JAMES BALDWIN, SE LA STRADA POTESSE PARLARE, Fandango libri, pp. 212, 2018

Il libro è piaciuto: unisce alla scorrevolezza di lettura la densità di temi forti che, a distanza di tempo rispetto alla sua prima pubblicazione, sono oggi drammaticamente attuali. I personaggi emergono con vivacità sullo sfondo di una New York razzista , nei quartieri, nelle strade, nei negozi. Qualcuno si aspettava una drammaticità maggiore in linea con le precedenti letture “altre” del gruppo. Qualcun altro ha percepito una sorta di fastidio proprio per la mancanza di quel “superdramma” che le vicende narrate comporterebbero: appare “normale” il comportamento del poliziotto cacciatore di neri, come lo sono la difficoltà di trovare casa per i due giovani e l’atteggiamento arrogante dei clienti bianchi con Tish nella profumeria in cui lavora.

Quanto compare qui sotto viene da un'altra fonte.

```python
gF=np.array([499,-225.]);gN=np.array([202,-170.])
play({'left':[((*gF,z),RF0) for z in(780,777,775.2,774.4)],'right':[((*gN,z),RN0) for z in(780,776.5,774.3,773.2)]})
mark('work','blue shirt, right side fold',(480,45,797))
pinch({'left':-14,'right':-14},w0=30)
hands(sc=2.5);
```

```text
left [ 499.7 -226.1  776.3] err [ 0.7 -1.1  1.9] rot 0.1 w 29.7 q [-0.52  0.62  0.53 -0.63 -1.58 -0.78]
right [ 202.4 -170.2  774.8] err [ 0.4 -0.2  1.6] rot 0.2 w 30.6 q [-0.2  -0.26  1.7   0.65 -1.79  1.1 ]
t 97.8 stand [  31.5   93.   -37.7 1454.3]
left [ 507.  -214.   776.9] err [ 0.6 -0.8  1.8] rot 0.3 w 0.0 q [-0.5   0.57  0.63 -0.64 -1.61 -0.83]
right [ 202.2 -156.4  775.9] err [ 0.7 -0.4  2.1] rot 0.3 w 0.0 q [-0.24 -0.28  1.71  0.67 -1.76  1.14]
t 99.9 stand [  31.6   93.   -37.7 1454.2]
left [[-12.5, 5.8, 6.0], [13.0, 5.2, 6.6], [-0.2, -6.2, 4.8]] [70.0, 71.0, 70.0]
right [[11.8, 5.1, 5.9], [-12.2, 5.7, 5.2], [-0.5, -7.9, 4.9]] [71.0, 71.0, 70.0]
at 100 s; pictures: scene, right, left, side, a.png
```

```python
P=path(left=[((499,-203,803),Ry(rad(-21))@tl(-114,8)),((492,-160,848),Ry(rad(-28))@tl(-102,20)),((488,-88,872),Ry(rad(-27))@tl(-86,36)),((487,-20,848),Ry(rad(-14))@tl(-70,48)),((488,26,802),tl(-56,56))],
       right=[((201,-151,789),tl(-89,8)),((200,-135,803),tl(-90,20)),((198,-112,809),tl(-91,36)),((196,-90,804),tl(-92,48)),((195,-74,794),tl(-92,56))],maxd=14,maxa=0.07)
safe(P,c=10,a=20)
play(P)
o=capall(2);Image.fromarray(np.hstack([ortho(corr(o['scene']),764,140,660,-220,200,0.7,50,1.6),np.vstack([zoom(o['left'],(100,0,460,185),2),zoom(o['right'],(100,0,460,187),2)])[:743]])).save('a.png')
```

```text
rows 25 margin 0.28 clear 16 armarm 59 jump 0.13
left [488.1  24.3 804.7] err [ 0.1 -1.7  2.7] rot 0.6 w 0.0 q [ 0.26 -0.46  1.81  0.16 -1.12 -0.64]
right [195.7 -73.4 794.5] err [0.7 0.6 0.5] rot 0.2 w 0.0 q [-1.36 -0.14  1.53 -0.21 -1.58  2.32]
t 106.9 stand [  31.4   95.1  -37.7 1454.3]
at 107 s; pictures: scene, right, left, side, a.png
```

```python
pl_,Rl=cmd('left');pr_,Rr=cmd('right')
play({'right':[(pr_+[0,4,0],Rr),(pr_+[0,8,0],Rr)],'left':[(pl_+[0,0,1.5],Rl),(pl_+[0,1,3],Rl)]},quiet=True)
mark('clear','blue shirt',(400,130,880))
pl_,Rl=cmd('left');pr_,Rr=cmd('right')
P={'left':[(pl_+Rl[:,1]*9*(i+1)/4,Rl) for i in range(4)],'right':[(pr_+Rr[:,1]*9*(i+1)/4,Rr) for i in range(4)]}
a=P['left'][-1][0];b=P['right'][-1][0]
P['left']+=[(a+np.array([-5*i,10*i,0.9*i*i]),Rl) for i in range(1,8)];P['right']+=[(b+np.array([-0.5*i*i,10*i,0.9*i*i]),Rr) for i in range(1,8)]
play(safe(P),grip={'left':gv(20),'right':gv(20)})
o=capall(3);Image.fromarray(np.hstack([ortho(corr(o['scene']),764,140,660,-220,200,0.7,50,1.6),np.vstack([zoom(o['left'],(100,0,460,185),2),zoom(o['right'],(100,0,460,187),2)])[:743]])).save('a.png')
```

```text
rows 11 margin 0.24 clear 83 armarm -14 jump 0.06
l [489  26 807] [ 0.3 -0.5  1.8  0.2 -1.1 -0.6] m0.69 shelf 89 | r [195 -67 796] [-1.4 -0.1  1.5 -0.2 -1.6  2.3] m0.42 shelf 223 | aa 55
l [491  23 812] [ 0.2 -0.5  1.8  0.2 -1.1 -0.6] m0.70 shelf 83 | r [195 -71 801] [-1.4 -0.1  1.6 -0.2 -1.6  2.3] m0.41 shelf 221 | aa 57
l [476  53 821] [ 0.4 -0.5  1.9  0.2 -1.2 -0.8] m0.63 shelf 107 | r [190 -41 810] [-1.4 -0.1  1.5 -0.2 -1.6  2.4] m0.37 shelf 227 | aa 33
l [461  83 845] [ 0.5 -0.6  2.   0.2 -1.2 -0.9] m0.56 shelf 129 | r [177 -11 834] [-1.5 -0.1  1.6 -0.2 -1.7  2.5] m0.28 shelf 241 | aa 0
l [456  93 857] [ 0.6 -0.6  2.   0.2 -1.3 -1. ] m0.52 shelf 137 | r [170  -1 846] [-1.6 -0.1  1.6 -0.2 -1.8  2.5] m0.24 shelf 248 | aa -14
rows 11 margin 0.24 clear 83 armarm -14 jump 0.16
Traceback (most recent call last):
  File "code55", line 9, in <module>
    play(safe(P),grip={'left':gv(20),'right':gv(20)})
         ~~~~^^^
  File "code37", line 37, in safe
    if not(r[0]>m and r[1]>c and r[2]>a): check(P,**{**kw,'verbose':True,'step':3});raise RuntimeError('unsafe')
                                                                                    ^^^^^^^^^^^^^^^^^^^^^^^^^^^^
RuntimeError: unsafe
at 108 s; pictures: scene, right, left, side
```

Le due famiglie dei protagonisti hanno aspirazioni diverse: quella di Fonny imita i bianchi nell’abbigliamento, nelle abitudini di vita, negli atteggiamenti, perfino nella tonalità della pelle, quella di Tish è consapevole delle sue origini e ne fa motivo d’orgoglio. Sono bene delineati sia la sorella di Tish, sia le madri e i padri. C’è chi ha apprezzato, oltre alla scrittura, la visione sfaccettata della realtà: non una distinzione stereotipata tra bianchi cattivi e neri buoni. Nel romanzo incontriamo anche bianchi che non camuffano la realtà: l’avvocato di Fonny apertamente dice che il processo non è ricerca di verità, perché comunque vince il più forte. Prova ne è la vicenda di Daniel, amico di Fonny, che arrestato per un presunto furto d’auto è ricattabile da parte del poliziotto, perciò ben difficilmente potrà scagionare Fonny , fornendogli il giusto alibi. Innocente, se mai potrà uscire dal carcere, sarà senza lavoro.

Fonny è descritto con poche parole essenziali, è molto consapevole: durante la sua drammatica vicenda e soprattutto con la sua resistenza in carcere prende coscienza, trova il suo “centro”. Ha deciso di seguire la sua passione, la scultura. Per questo Tish dice che non è “ il povero negro di nessuno”, frase che si può interpretare come ”è un uomo”. Tish trae questo orgoglio anche da una riflessione sulle scuole professionali, i cui gestori non vogliono che i ragazzi diventino intelligenti: proprio perchè insegnano loro a diventare schiavi Fonny se ne è allontanato.

Qualcuno ha detto che la conclusione del libro acquista forza proprio perché il parto di Tish non è descritto munuziosamente e che il pianto continuo del bambino comunica desiderio di vita. L’amore dei due ragazzi, sostenuto da quello della famiglia, li ha resi forti. Hanno raggiunto il loro obiettivo. Forse è la terra promessa che il titolo dell’ultima parte del libro, “Sion”, vuole indicare. Baldwin ha messo al centro del romanzo proprio l’amore in senso largo, oltre quello tra uomo e donna, tra donna e donna, tra uomo e uomo. Questa era la forza che lo avvicinava a Martin Luther King. Ma Baldwin ha potuto rielaborare le sue riflessioni solo durante la sua permanenza in Francia, lontano dagli Stati Uniti, dove il problema di rapporti tra bianchi e neri è talmente radicato , come vediamo anche oggi, che avrebbe bisogno di una soluzione strutturale.